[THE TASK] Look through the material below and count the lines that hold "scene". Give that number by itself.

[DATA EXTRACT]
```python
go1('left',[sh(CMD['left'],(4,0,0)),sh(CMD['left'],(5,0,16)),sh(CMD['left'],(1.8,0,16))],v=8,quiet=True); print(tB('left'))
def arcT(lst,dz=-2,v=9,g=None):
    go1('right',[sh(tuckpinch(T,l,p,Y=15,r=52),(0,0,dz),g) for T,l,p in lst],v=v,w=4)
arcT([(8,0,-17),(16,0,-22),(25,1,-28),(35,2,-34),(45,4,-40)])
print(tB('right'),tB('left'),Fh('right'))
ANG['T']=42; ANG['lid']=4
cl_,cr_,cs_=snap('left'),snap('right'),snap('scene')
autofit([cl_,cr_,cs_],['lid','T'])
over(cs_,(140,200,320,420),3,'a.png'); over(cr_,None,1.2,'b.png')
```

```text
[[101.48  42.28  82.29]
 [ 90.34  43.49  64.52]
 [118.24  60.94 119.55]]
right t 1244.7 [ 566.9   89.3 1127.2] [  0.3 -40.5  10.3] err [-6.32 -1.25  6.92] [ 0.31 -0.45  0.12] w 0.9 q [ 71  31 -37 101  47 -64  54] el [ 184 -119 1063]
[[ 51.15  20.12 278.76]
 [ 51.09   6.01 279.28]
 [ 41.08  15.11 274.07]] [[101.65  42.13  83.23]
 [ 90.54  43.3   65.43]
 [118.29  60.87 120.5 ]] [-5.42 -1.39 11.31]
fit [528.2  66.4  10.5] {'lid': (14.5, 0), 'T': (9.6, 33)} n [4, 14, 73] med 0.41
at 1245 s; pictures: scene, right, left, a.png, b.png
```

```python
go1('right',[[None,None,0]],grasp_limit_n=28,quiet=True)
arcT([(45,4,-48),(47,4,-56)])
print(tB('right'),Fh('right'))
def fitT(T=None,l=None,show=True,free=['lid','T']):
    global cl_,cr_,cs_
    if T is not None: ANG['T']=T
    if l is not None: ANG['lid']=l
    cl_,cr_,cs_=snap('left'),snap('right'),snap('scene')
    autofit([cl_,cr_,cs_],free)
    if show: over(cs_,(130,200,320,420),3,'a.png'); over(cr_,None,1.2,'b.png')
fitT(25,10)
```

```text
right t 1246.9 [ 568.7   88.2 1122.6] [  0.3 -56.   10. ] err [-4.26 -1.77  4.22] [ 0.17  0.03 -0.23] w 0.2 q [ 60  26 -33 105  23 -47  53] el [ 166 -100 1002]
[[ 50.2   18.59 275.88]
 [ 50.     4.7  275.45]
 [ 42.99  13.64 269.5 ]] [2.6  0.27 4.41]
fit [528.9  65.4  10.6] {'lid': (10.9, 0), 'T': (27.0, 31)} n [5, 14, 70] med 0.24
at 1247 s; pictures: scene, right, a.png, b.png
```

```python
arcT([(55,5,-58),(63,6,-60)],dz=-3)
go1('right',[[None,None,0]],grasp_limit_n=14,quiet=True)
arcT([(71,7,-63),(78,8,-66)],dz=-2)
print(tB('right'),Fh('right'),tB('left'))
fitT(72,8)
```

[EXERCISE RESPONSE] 4